Iraq's agreement on September 16 to unconditional UN arms inspections was another move in what editorial board member Richard Falk refers to below as a high-stakes international poker game. In the following essay, Falk examines Iraq's agreement and the White House response against the backdrop of the Bush Administration's efforts over the past year to substitute US military action for collective international efforts.
One year later, September 11 has certainly lived up to the early claim of being a transformative moment, at least for Americans. One of the least noticed sea changes has been the abrupt shift from diplomacy to war talk as the foundation of national security. And what is most surprising about this shift is that it bears only the loosest connection to the genuine threat the deadly Al Qaeda challenge continues to pose to the well-being of the nation. It is extraordinary that at such a time the government seems to be recklessly determined to wage a pre-emptive war against Iraq that is contrary to international law and morality, constitutionally dubious and strategically imprudent, risking catastrophic side-effects.

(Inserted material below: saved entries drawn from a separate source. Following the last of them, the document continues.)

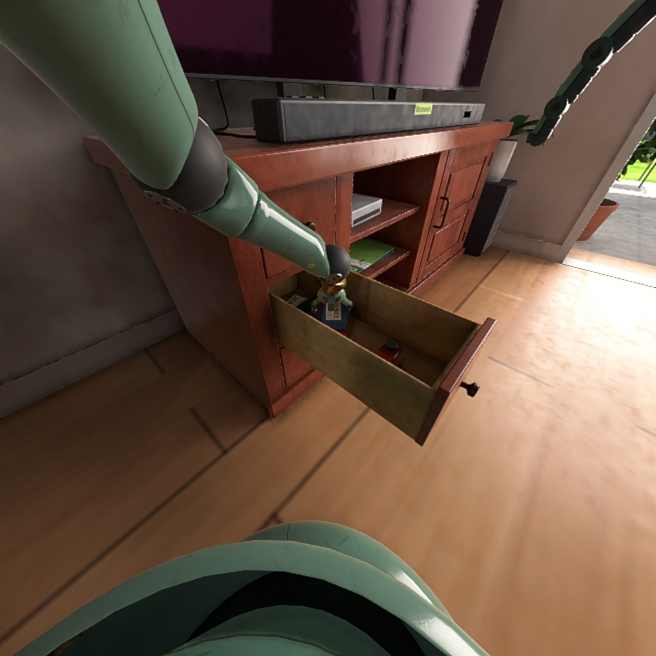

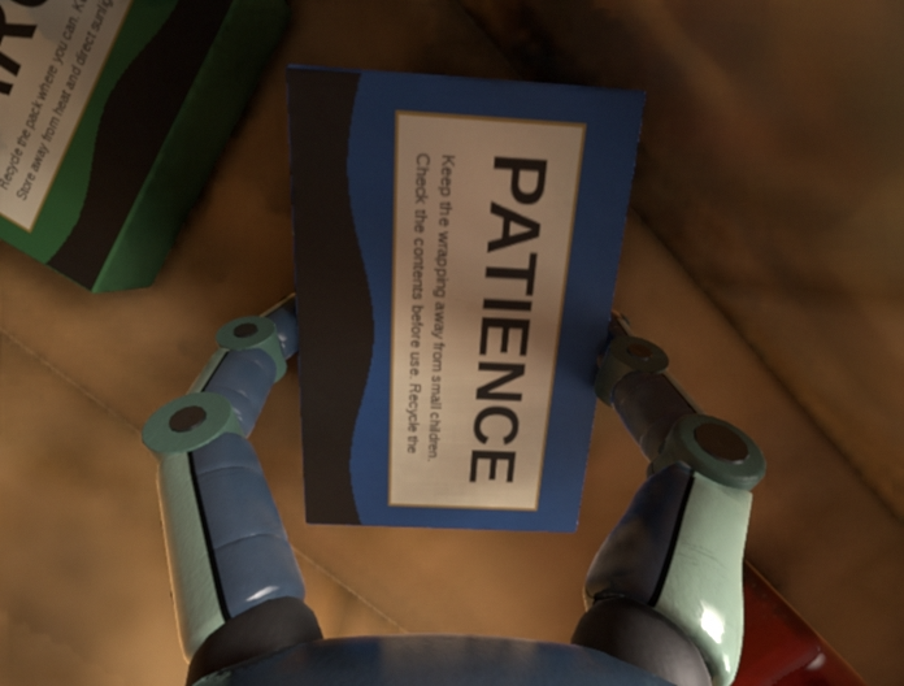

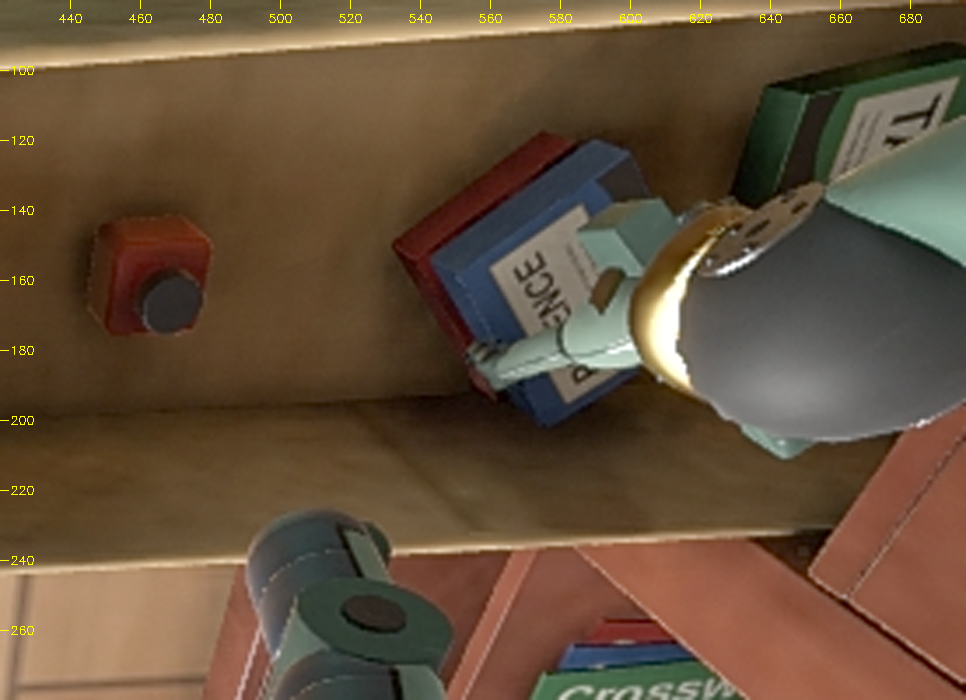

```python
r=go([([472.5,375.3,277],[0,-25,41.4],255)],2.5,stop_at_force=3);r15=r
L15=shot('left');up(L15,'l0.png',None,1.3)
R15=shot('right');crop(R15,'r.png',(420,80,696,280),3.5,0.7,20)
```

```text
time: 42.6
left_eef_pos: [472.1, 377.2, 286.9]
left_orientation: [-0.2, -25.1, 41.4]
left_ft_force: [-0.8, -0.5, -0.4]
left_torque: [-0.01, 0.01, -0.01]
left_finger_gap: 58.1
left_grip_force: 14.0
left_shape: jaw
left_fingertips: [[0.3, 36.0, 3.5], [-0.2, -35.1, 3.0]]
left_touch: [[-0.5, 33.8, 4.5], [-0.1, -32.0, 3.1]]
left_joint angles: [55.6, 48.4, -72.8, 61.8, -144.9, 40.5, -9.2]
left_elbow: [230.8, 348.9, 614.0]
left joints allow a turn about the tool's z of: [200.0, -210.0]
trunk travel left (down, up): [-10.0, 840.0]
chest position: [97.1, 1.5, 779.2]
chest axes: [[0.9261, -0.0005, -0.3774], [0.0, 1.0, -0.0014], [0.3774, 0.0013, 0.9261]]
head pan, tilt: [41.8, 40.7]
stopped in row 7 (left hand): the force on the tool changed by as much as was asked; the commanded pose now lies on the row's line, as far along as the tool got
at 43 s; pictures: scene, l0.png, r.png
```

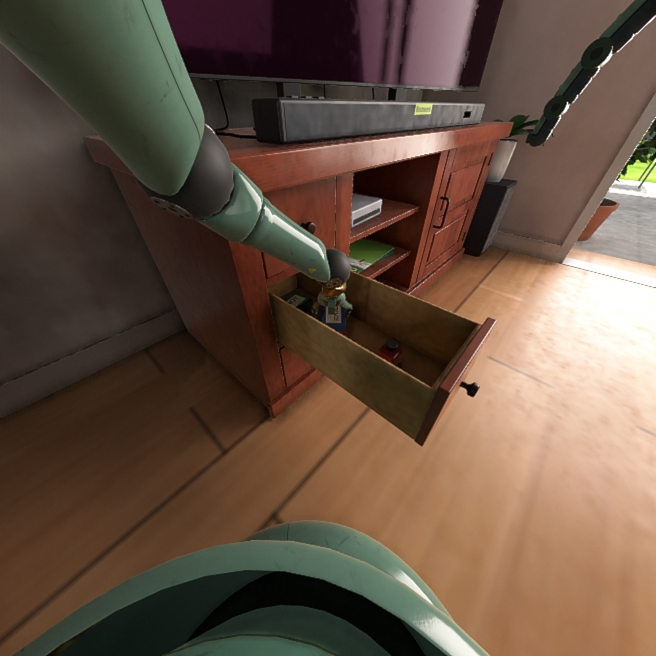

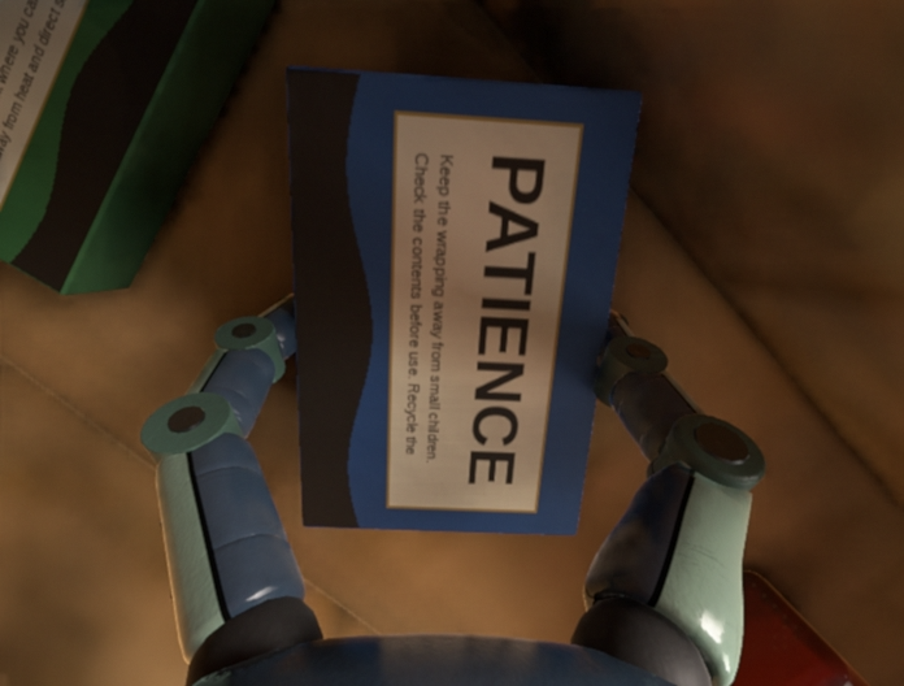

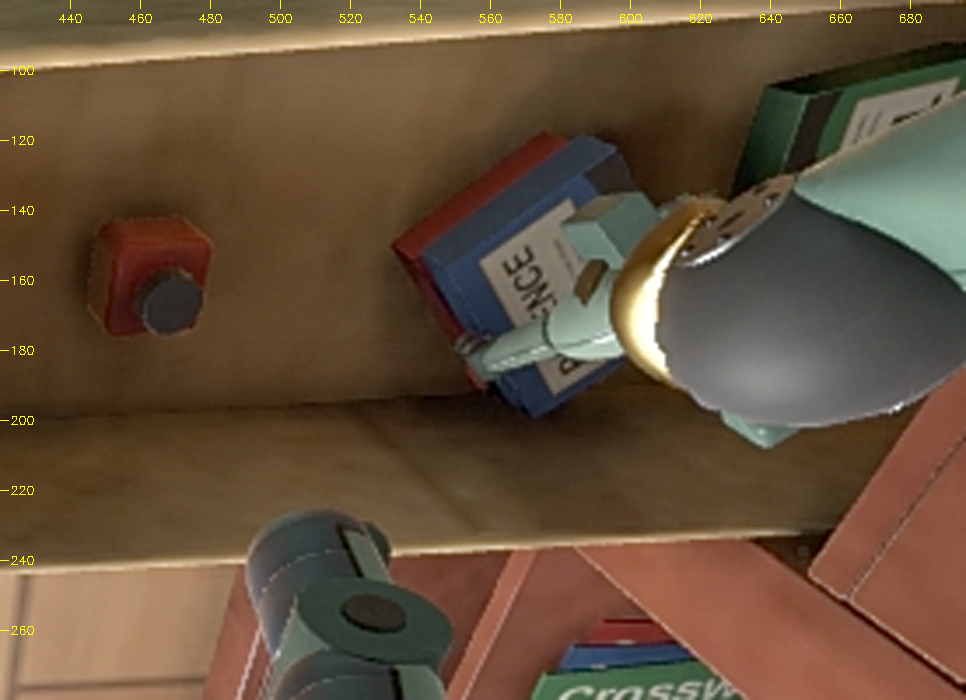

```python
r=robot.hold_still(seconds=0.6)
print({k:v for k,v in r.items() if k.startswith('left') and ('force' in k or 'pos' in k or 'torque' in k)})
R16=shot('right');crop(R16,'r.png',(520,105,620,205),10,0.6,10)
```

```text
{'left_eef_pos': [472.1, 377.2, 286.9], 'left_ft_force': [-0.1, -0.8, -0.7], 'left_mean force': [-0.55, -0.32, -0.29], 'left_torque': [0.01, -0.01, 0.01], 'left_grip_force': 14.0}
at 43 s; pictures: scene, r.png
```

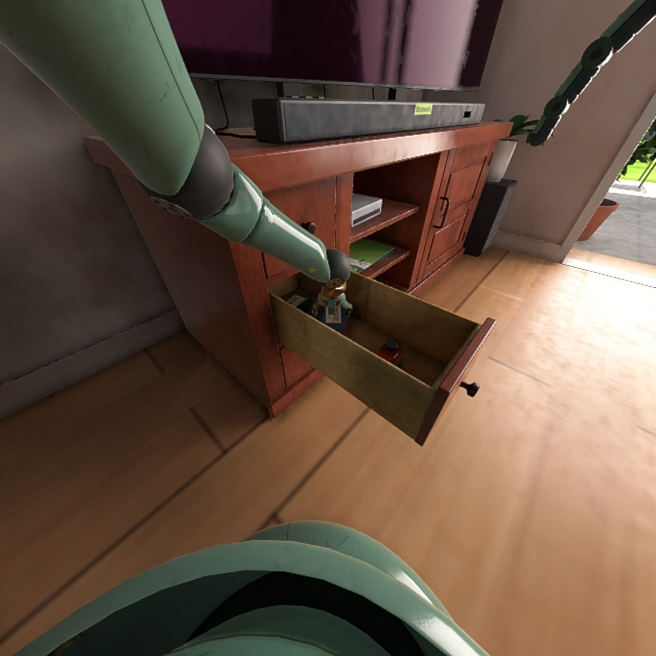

A disturbing element in this gathering war momentum has been the deeply disappointing quality of the debate on policy toward Iraq. George W. Bush most clearly delimited the broad strokes of his post-Afghanistan policy in his 2002 State of the Union address when he identified Iraq, Iran and North Korea as "axis of evil" countries that pose a threat linked in vague and essentially unconvincing ways to the 9/11 attacks. That focus was then set forth with great specificity in Bush's speech to the graduating class at West Point this past June. There Bush articulated the necessity of pre-emption, given the prospect, as Bush misleadingly described it, that Iraq would shortly acquire nuclear weapons and would then serve as a conduit for their transfer to Al Qaeda, which seems prepared to use the most deadly weapons it can get its hands on. Addressing the cadets, Bush made his pledge: "We will not leave the safety of America and the peace of the planet at the mercy of a few mad terrorists and tyrants. We will lift this dark threat from our country and the world."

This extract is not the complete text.